這個追夢的男人,做了一款有點倔的獨立遊戲
《原生體》是一款有點倔的獨立遊戲。在有幸體驗demo的玩家眼裡,它就像那些年把玩家折磨得死去活來的《魔界村》,難度設定讓人抓狂,而在製作人徐翔天眼裡,它是從高中時期就種下的遊戲夢,裡面有他的堅持,還有獨特的構思。
通過電話,筆者對徐翔天進行了深入專訪。
楊斌(左)和徐翔天(右)
只為了好玩
通過對話,筆者瞭解到徐翔天曾以策劃、技術開發的身份參與過遊戲製作,但以製作人的角度參與至遊戲開發中,《原生體》是第一次。他詳細分享到,他早已為製作遊戲而做好構思準備,從FC遊戲《三國志2:霸王的大陸》、仙劍系列、合金裝備系列到巫師系列,他積累了相當豐富的遊戲感受。依此遊戲感受和構思為基礎,徐翔天經過長時間探索,最終敲定遊戲類型方向——解謎遊戲。談及深處,徐翔天強調他希望玩家能在《原生體》中,親歷他為遊戲設下的思想和情感點,以及一份初心:只為了好玩。
謎題設計對任何一款解謎遊戲而言都是重中之重,徐翔天分享了一些設計謎題時的思路歷程。“每一道關卡的謎題都必須唯一……”遊戲策劃出身的徐翔天,將策劃的狠勁兒用在謎題設計上。徐翔天在與主策楊斌設計謎題時, 相當看重邏輯的思考,將潛行解謎過程中的每一道鐳射都設計得相當巧妙,每一處機關都在提醒玩家“潛行避開鐳射”的重要性——如果不想被反應迅速的鐳射射成篩子,那趕緊讓腦子轉起來。

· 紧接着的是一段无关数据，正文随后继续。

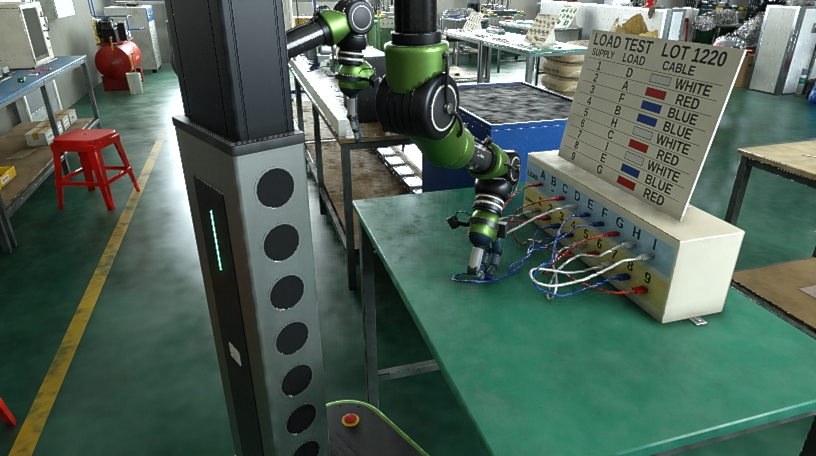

曾有人向徐翔天建議加入更清晰的視覺化標記,對此,他花了大量時間權衡。不過,最終他還是決定不加。談及當中的構思,徐翔天給筆者描繪了一幅有意思的場景:如果恐怖電影在恐怖情境到來之前提示道“5秒後很嚇人,快閉眼!” 這樣豈不是成了喜劇……
“這樣的設計可能不符合潛行解謎遊戲留給玩家的印象,不過這算是《原生體》的‘個性’吧。” 徐翔天這樣說道。他還補充,為了避免玩家產生過分的煩躁感,遊戲存檔點其實是非常密集的,通過存檔點,間接幫忙玩家快速適應這種謎題設計。不過,徐翔天也坦然道,demo 版的引導設計本身存在瑕疵,還有優化的空間。

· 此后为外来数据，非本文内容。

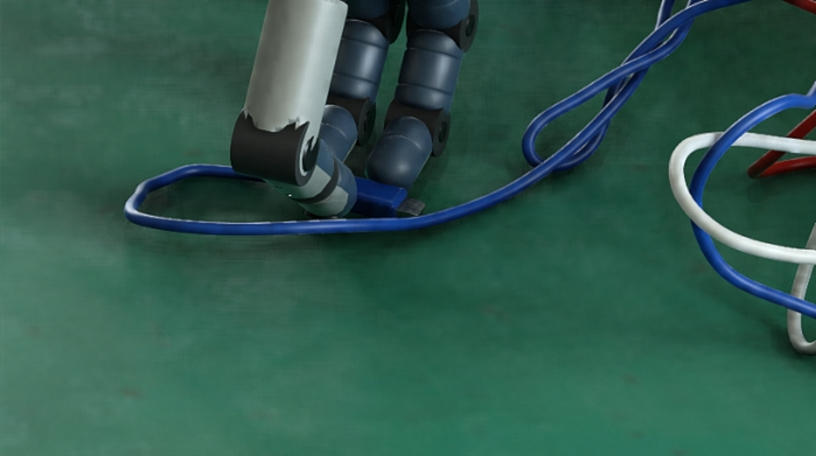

可以說,《原生體》被徐翔天做成一款玩“躲貓貓”的潛行解謎遊戲。對此,他詳細說到,這種設計來源於合金裝備對他的啟發,在潛行過程中,不光要注意鐳射機關的警戒範圍,操作也會影響聲音的觸發,必須結合聽覺和視覺上的細微變化作出判斷,這個過程有著相當高的要求。事實上,當《原生體》第一個demo出來時,這要求“眼看八路耳通八方”的設計,確實讓許多體驗者吃盡了苦頭。
對此,徐翔天一笑而過。
倒推謎題
“不是故意刁難,刻意與眾不同,做這一切,都為好玩。”一笑過後,徐翔天這麼說道。他強調,謎題設計是本遊戲製作中的關鍵,馬虎不得,所以遊戲中的每一個難題,都先設想一個解謎的方法,然後倒推謎題本身,經過大量測試,最後設計出有趣、玩法差異大的謎題。
謎題設計手稿
筆者覺得,這種反腳本關卡的設計正是徐翔天賦予《原生體》“好玩”的關鍵,在難度曲線的推動下,每一位玩家都能與硬核難題產生持續不斷的碰撞,避免玩法重複之余,也解鎖潛行解謎過程中可探索的深度。

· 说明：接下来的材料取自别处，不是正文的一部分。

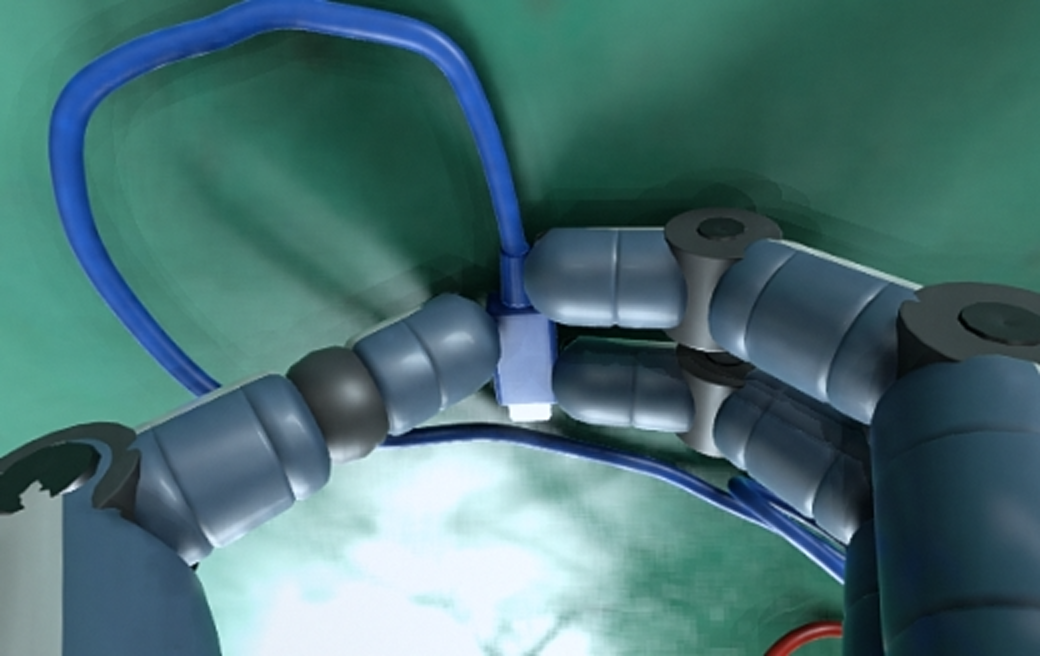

不可否認的是,太過硬核的玩法並不適合所有人,老是死掉容易導致玩家產生挫敗感。對此,徐翔天似乎沒有向難度妥協的念頭,反倒從其他方面,嘗試為玩家緩解可能發生的不適。譬如,塑造一個可愛的角色,投身於一段比較有意思的劇情和一幕幕精美的畫面中。
譬如,小女孩幻想中的未來世界
“玩家站在故事主角小女孩的角度,會理所當然地覺得遊戲中的一切都是真實發生的。可是,如果她看到的只是腦海裡面的幻想,只是一場夢呢?”徐翔天假設了一種情況。可以預見,如果這類設想真正投入到遊戲當中,對遊戲的影響應該是相當正面的,像心思細膩的作家那樣,將幻想橋段應用在遊戲過程當中,與硬核的潛行解謎形成強烈碰撞。當然,這類構思還停放在徐翔天的腦子裡,是否實現,如何實現,仍是未知之數。
不過,徐翔天已經在肉眼可見的地方實現了部分構思:畫面美術不使用比較複雜的著色器,甚至不會用材質貼圖,力求讓遊戲畫面看起來簡潔、乾淨一些。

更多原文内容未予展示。